Gestational Diabetes Is Characterized by Reduced Mitochondrial Protein Expression and Altered Calcium Signaling Proteins in Skeletal Muscle

• Published in: PloS one Vol. 9; no. 9; p. e106872
• Main Authors: Boyle, Kristen E., Hwang, Hyonson, Janssen, Rachel C., DeVente, James M., Barbour, Linda A., Hernandez, Teri L., Mandarino, Lawrence J., Lappas, Martha, Friedman, Jacob E.
• Format: Journal Article
• Language: English
• Published: United States Public Library of Science 12.09.2014; Public Library of Science (PLoS)
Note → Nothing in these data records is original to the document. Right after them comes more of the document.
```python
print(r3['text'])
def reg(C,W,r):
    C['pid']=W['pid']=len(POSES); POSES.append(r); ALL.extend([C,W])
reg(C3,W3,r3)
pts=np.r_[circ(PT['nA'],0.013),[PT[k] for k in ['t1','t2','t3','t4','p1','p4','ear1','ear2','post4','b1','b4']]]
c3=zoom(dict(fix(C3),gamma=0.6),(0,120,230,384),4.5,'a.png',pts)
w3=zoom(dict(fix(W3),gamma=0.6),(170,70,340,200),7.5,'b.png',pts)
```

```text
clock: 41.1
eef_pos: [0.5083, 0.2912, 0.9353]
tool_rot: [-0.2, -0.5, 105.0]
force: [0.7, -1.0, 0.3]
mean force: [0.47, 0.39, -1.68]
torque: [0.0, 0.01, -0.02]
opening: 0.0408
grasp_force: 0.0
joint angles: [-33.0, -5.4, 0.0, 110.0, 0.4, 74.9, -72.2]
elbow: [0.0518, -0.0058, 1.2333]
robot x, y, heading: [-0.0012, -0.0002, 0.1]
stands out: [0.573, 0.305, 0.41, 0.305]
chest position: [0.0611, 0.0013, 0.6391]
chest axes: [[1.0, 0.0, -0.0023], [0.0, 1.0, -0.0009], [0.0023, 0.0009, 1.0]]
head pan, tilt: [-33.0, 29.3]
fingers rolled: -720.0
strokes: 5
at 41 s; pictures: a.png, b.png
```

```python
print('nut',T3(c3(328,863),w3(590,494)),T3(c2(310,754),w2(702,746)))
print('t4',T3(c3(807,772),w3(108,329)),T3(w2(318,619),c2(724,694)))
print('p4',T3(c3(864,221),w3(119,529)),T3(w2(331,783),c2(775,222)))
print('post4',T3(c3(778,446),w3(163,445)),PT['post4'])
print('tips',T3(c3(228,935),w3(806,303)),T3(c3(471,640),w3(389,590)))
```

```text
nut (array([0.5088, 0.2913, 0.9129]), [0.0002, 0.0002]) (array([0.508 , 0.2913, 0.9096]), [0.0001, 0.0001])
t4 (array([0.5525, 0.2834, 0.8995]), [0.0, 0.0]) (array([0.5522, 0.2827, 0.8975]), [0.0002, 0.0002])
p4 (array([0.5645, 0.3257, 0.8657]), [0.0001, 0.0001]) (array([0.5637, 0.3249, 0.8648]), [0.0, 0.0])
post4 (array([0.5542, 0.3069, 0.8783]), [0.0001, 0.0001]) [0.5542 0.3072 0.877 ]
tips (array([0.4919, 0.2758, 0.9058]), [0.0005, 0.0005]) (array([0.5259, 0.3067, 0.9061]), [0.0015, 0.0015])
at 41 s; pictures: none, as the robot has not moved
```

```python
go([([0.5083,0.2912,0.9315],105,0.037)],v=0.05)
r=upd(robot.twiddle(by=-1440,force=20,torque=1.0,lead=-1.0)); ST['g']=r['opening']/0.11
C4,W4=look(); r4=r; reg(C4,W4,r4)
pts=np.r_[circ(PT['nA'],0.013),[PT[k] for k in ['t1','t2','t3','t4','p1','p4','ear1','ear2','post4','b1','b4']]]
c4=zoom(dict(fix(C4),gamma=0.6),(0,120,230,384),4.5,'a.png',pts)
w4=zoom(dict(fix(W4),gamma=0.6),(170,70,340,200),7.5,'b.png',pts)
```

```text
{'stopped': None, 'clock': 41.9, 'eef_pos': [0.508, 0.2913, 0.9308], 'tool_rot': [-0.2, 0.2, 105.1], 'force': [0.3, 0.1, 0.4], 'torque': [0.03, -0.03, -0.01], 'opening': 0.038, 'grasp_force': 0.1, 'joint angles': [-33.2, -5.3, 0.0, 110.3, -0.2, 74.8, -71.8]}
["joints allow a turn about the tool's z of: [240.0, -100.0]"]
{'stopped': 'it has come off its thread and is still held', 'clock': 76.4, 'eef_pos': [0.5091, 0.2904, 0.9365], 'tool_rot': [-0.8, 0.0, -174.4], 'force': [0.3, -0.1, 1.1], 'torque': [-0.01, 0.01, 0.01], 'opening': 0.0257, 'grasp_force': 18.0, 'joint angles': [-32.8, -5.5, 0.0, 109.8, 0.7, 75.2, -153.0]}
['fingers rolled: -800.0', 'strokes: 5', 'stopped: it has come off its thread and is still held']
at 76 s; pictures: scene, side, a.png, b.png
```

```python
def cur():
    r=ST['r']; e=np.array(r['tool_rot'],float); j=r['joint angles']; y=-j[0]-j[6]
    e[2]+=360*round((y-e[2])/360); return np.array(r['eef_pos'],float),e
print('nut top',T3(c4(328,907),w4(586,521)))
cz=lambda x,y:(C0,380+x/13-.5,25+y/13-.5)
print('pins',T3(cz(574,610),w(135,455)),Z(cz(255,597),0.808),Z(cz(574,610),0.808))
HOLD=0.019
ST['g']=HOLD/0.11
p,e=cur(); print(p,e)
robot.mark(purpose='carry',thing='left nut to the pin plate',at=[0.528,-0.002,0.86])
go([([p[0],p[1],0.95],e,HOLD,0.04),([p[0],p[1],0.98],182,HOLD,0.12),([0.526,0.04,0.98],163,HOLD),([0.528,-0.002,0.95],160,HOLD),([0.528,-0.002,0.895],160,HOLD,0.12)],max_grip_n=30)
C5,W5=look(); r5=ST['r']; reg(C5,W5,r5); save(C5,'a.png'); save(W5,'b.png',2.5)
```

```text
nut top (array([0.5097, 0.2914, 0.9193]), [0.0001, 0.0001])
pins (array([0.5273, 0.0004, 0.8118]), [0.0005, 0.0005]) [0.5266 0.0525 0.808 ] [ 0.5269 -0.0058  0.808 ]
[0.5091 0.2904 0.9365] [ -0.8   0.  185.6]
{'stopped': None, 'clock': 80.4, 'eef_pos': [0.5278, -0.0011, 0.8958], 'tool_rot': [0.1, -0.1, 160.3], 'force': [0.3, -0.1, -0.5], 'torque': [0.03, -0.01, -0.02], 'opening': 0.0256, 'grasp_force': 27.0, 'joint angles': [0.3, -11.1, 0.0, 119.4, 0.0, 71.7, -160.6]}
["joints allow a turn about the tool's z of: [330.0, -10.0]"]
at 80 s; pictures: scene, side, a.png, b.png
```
• Subjects: Adenylate Kinase - metabolism; Adult; Biology and Life Sciences; Calcineurin; Calcium; Calcium homeostasis; Calcium Signaling; Calcium signalling; Cardiomyopathy; Dehydrogenases; Diabetes; Diabetes mellitus; Diabetes, Gestational - metabolism; Electron Transport; Electron transport chain; Enzymatic activity; Female; Fetuses; Gene expression; Gestational diabetes; Glucose; Glucose tolerance; Glucose Tolerance Test; Gynecology; Homeostasis; Hospitals; Humans; Insulin resistance; Lipid peroxidation; Lipids; Maternal & child health; Medicine; Medicine and Health Sciences; Metabolism; Mitochondria; Mitochondria - enzymology; Mitochondrial Proteins - metabolism; Muscle Proteins - metabolism; Muscle, Skeletal - metabolism; Muscles; Musculoskeletal system; NADH-ubiquinone oxidoreductase; Obesity; Obesity - metabolism; Obstetrics; Oxidation; Oxidative phosphorylation; Pathogenesis; Pediatrics; Phosphorylation; Physical activity; Postpartum; Preeclampsia; Pregnancy; Proteins; Proteomics; Public health; Regulators; Risk analysis; Risk factors; Rodents; Skeletal muscle; Womens health; Victoria Australia; Australia; United States > US; Colorado; Arizona
• ISSN: 1932-6203; 1932-6203
• DOI: 10.1371/journal.pone.0106872

The rising prevalence of gestational diabetes mellitus (GDM) affects up to 18% of pregnant women with immediate and long-term metabolic consequences for both mother and infant. Abnormal glucose uptake and lipid oxidation are hallmark features of GDM prompting us to use an exploratory proteomics approach to investigate the cellular mechanisms underlying differences in skeletal muscle metabolism between obese pregnant women with GDM (OGDM) and obese pregnant women with normal glucose tolerance (ONGT). Functional validation was performed in a second cohort of obese OGDM and ONGT pregnant women. Quantitative proteomic analysis in rectus abdominus skeletal muscle tissue collected at delivery revealed reduced protein content of mitochondrial complex I (C-I) subunits (NDUFS3, NDUFV2) and altered content of proteins involved in calcium homeostasis/signaling (calcineurin A, α1-syntrophin, annexin A4) in OGDM (n = 6) vs. ONGT (n = 6). Follow-up analyses showed reduced enzymatic activity of mitochondrial complexes C-I, C-III, and C-IV (-60-75%) in the OGDM (n = 8) compared with ONGT (n = 10) subjects, though no differences were observed for mitochondrial complex protein content. Upstream regulators of mitochondrial biogenesis and oxidative phosphorylation were not different between groups. However, AMPK phosphorylation was dramatically reduced by 75% in the OGDM women. These data suggest that GDM is associated with reduced skeletal muscle oxidative phosphorylation and disordered calcium homeostasis. These relationships deserve further attention as they may represent novel risk factors for development of GDM and may have implications on the effectiveness of physical activity interventions on both treatment strategies for GDM and for prevention of type 2 diabetes postpartum.